Riccardo Bosi

Revision as of 03:47, 13 February 2022 by (username removed) (→‎Diet)

Riccardo Bosi, also known as Il Douche/Wish.Com Saddam/Reject Shop Gaddaffi and Craptain Cooker; is a prolific author, used car salesman and motivational speaker, from Sydney, Australia. He spent 24 years in the army 'protecting sickos'. He is frequently seen around Camp Cooker with his usher and offsider, David 'Kanga Guru' Graham.

He is well known as the archnemesis of Lord Admiral Graham Hood.

The tome of infinite wisdom

Quotes

GET THAT NUMBER TATTED ON YOUR FORRID! 5 MILLION PEOPLE! Sydney, Melbourne, get off your tails and do some work. Get down here! 5 Million people... This is a moment in history. If we FUCK THIS, WE LOSE! DO YOU UNDERSTAND??! THIS IS OUR TIME, WE EITHER WIN OR LOSE. THOSE BASTARDS UP THERE ARE ALREADY KILLING OUR KIDS! WHAT DO YOU THINK THEY HAVE IN STORE FOR US NEXT?


— Riccardo Bosi, Outside Parliament House
relevant conspiracy - blood libel

They wanna make - a baby does not get personhood until they are two years old. Up until that point you can fuck em, you can kill em, you can take body parts out. Ask your mates Kelly and Palmer what the FUCK they're gonna do about that.


— Riccardo Bosi, Video
relevant conspiracy - blood libel

Battle of EPIC

Bosi is currently involved in a leadership struggle against Camp Cooker LARPer-in-Chief, Admiral (ret) Graham Hood. Drone swarms, under the command of Admiral Hood, have allegedly conducted flyovers of Camp Cooker during Bosi's morning briefings, in order to gather intelligence. They have not been successful.

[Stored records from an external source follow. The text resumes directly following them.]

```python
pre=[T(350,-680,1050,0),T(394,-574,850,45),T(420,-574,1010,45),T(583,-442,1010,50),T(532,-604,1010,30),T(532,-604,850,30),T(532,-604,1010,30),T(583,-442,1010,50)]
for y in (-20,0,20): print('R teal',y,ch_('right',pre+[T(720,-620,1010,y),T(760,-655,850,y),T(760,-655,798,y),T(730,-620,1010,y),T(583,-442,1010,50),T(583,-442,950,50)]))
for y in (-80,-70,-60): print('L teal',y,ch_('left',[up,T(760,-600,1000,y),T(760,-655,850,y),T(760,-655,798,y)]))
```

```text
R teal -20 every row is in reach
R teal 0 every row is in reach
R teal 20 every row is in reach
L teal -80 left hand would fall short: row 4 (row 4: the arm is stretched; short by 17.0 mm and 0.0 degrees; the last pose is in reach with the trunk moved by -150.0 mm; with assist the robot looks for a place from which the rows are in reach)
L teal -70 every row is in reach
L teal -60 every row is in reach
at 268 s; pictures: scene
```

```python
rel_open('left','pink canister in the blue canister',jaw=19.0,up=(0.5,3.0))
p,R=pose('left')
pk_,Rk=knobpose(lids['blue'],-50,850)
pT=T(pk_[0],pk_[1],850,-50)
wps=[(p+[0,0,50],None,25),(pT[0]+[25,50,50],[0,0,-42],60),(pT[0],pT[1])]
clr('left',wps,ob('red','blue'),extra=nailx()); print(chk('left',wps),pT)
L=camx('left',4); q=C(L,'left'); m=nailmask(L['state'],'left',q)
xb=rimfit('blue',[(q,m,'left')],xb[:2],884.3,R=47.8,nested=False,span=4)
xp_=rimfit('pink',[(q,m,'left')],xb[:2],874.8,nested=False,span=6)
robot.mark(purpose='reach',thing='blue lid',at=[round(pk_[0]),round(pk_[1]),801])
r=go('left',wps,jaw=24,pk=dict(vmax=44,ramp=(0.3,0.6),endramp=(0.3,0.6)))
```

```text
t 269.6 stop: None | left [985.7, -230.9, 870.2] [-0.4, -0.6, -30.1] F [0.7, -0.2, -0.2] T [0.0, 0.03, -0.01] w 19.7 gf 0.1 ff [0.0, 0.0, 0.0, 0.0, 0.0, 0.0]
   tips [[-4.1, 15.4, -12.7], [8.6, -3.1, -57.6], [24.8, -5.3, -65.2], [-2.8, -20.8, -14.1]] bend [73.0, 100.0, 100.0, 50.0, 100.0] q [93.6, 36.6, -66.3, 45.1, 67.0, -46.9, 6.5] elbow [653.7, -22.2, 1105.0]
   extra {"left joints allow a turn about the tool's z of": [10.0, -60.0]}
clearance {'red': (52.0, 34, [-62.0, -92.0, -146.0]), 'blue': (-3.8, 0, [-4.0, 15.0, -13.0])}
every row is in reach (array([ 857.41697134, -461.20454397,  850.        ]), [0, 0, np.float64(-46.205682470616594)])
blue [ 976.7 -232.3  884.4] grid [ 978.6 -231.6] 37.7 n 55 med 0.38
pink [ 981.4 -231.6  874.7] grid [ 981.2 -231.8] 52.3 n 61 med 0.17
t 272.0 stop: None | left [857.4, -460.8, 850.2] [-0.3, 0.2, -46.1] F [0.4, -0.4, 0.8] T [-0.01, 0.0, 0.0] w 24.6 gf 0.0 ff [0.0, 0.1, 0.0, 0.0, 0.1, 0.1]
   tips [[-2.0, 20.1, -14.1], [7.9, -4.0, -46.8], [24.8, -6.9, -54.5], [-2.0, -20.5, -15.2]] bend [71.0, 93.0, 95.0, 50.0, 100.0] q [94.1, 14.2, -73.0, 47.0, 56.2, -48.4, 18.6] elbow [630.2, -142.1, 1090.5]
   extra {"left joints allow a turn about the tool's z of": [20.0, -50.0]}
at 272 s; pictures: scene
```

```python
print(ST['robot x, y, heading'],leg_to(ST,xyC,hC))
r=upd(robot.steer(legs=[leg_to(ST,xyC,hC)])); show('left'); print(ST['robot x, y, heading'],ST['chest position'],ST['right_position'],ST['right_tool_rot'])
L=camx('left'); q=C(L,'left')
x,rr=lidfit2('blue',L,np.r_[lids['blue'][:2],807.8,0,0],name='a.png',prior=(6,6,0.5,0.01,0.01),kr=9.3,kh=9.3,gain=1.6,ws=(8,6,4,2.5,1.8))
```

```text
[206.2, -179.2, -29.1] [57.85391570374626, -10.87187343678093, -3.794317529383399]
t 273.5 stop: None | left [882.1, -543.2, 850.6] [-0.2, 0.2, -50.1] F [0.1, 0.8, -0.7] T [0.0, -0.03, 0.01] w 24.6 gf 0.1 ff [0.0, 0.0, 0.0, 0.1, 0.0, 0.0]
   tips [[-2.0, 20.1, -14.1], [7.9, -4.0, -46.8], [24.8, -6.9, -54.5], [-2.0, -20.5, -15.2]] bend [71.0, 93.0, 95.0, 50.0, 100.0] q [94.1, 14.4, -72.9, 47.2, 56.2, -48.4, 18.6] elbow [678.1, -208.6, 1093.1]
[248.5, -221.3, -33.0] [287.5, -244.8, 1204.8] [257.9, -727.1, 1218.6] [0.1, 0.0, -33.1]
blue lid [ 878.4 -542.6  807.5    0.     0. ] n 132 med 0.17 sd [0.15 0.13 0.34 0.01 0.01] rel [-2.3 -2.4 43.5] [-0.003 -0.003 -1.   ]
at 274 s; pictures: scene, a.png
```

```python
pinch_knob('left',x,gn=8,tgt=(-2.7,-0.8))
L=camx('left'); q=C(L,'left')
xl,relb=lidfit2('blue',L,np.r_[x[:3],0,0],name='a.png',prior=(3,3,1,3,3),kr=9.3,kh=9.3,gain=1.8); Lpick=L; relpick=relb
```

Unmarked vehicles, equipped with radiation weapons, have also been sighted near the front of Camp Cooker. It is not known whether they are acting under the orders of Admiral Hood.

Diet

The breakfast of champions

Bosi's diet consists entirely of RICE AND FUCKIN' ONIONS.

There are unconfirmed reports that juvenile Bosi's get a decent feed.

Antics

Political influence

  • Inspired by former Italian Prime Minister Benito Mussolini and former American General Flynn.
  • Despite being the darling of the FreeDumb movement, Bosi's A1 party remains unable to gather the requisite 1,500 qualified party members to support the party's registration with AEC, allegedly due to the party members failing to pass the standard "Working with Children" checks.
  • Bosi is running on the "Save the Children" platform popular among the FreeDumb movement. One of Bosi's election promise is to ban neo-natal abortion, an aggressive proposal that his key political rival UAP Craig Kelly is too chicken shit to support.
  • Bosi was narrowly defeated in the 2020 Eden-Monaro By-election, where he accumulated 0% of the votes. [1]
  • Bosi is an Islamophobe who was seen giving an unsuspecting Muslim women the classic Bosi treatment in public.

Fashion Choices

  • Bosi wears his unmarked camo as his preferred fashion choice. He is definitely not LARPing.
  • Bosi refuses to attach any badges or insignia on his camo (including the Australian flag one), because he regularly wears these camos as PJs and the pins hurt him when he sleeps.

War Injury and replacement nipples

Bosi's diamond nipples on full display
  • Bosi was leading a raid on innocent afghani farmers when he tripped over and grazed his chest on the ground, ripping off his nipples.
  • As part of an experimental program, the SAS replaced his nipples with extremely sharp diamonds.
  • Rumour has it his nipples are capable of detaching and being thrown as ninja stars if Bosi is ever disarmed.

Definitely not a government plant

  • There are rumours that Bosi, as an ex-SAS lieutenant colonel could be a part of a Government plot to delegitimise and control growing right-wing extremist movements in Australia.
  • These rumours are definitely INCORRECT. Bosi is a proven freedom fighter who made visits occasionally to CAMP EPIC before he went back to his 5 star hotel. He needed the hotel to stay refreshed and prepared to fight off the globalists.